Agostino, deluso ma non scoraggiato, ritornò a Canterbury e continuò ad occuparsi dell’organizzazione della Chiesa. Leggiamo che alla pazienza e al rispetto che egli mostrò verso i pagani, nella convinzione che l'adesione autentica al vangelo potesse avvenire soltanto nella piena libertà, non seppe unire un'analoga pazienza verso i problematici gruppi di cristiani già presenti nei territori meridionali della Britannia. Di conseguenza, pur avendo istituito le diocesi di York, di Londra e di Rochester, egli non riuscì a ottenere la piena unità dei cristiani britannici.

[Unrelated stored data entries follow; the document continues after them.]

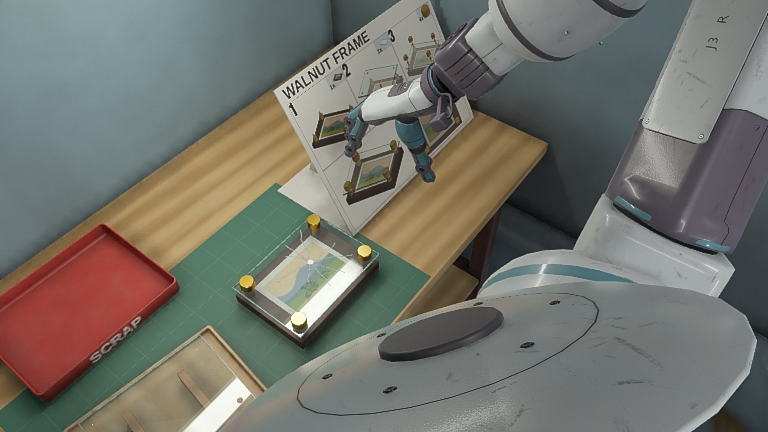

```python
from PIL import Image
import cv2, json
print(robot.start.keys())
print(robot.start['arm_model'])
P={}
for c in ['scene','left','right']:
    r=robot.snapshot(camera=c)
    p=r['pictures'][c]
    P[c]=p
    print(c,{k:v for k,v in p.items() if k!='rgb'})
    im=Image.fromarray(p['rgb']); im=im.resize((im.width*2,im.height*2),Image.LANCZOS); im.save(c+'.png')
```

Nei suoi viaggi missionari, che compiva sempre a piedi e senza rifornimenti, raggiunse anche i sassoni della contea di Dorset, sulla Manica, ma non sempre fu bene accolto; anche i pagani una volta lo cacciarono dal loro territorio attaccando alle sue vesti e a quelle dei suoi compagni, in segno di obbrobrio, delle code di pesci. Di conseguenza, praticamente egli limitò il suo apostolato a quelle regioni sottomesse al Re Ethelbert, che morì nel 616. Il favore accordato ad Agostino dal più potente Re inglese del tempo gli permise anche di fondare una cattedrale a Londra, allora parte del territorio orientale dei sassoni, nel luogo su cui oggi sorge la cattedrale anglicana di San Paolo. Questa impresa subì contrattempi politici a causa del desiderio d’indipendenza dei re locali nei confronti di Ethelbert, e per un certo periodo fu abbandonata, ma la perseveranza del buon vescovo missionario ottenne la costruzione della chiesa più emblematica della capitale inglese, sebbene quella che vediamo oggi non ci fa immaginare come fosse l’originale.

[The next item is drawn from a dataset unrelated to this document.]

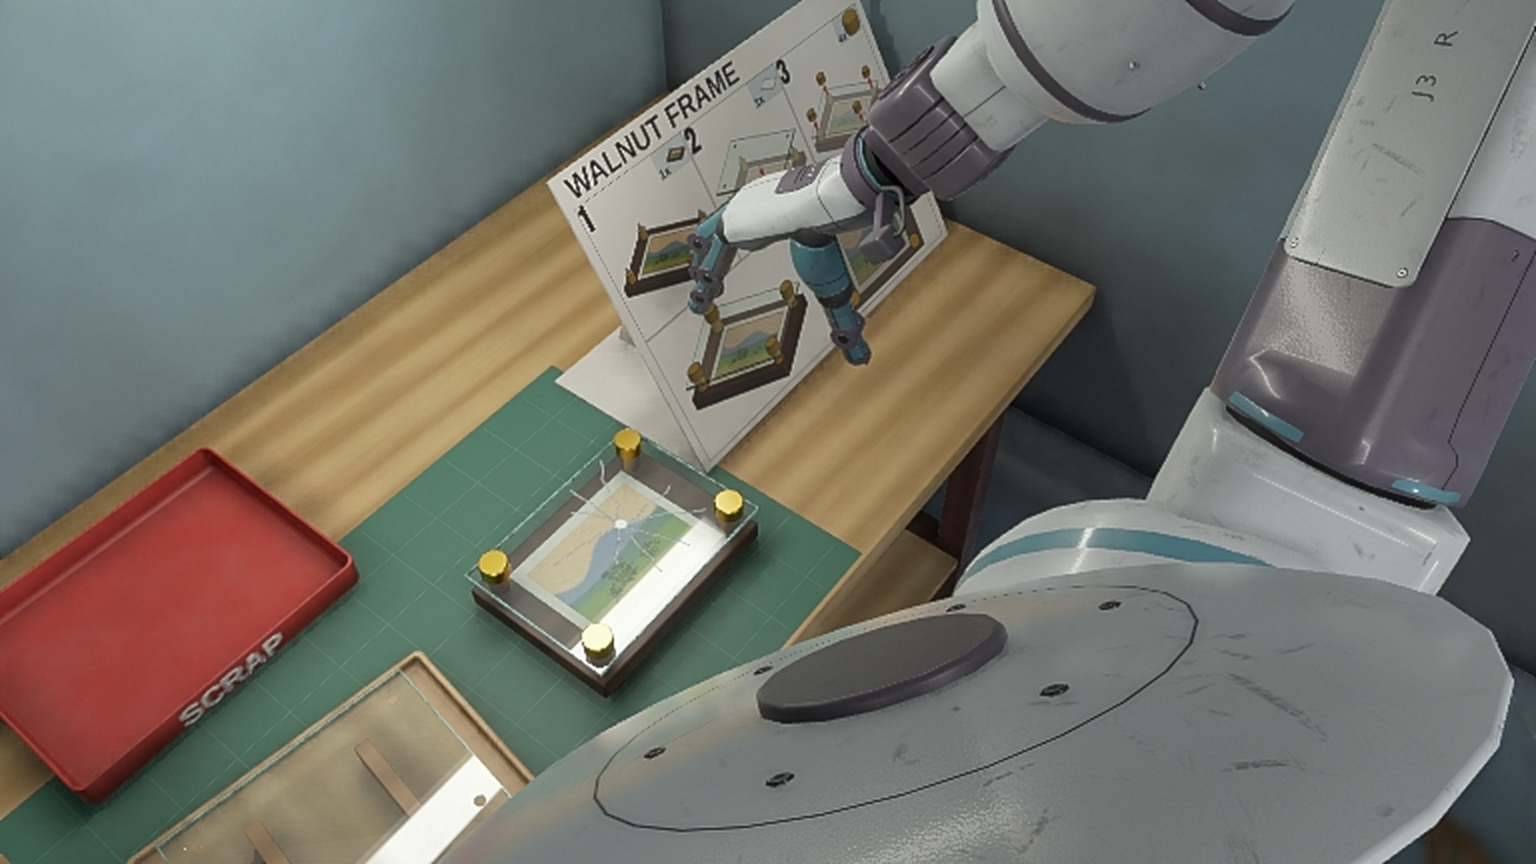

Come era la vita dei monaci portati da Agostino in Britannia? Le istruzioni di Gregorio prevedevano che i monaci rimanessero nei monasteri e l’evangelizzazione fosse affidata al clero diocesano; inviando in Inghilterra una trentina di monaci, Gregorio, con la sua abituale saggezza, doveva aver però compreso che un’impresa così particolare richiedeva maggiore elasticità; infatti, nella stessa sede di Canterbury sembra probabile che, in linea con le usanze romane, i monaci si unissero ai sacerdoti della cattedrale per gli uffici del mattino e della sera. Non è sicuro che tutti i monaci fossero preti, anche se alcuni di essi certamente lo furono.

Agostino morì il 26 maggio 604 o 605, dopo aver consacrato Lorenzo come suo successore. Fu sepolto nel cimitero dei monaci e, quindi, nella chiesa dei SS. Pietro e Paolo appena fu terminata, nel 613. Nel 1538 sotto Enrico VIII il monastero fu rovinato e le ossa del santo disperse. Dopo la restaurazione della gerarchia cattolica in Inghilterra nel 1850, l’episcopato inglese sollecitò da Roma che il suo nome fosse inserito nel calendario della Chiesa universale. Il Papa Leone XIII esaudì la richiesta nel 1882.

 

-Tre monaci intrepidi percorrono il nord dell’Europa

 

Dopo aver parlato sulle figure di Bonifacio e di Agostino, è il turno di altri tre figli di san Benedetto ai quali dobbiamo in grande parte l’evangelizzazione del nord dell’Europa. Forse poco noti negli ambienti mediterranei, più che altro a causa della lontananza di quelle regioni e dei molti altri santi che abbiamo nel nostro ambito culturale, essi sono invece molto noti tra quei popoli, dove sono venerati come i padri della loro fede.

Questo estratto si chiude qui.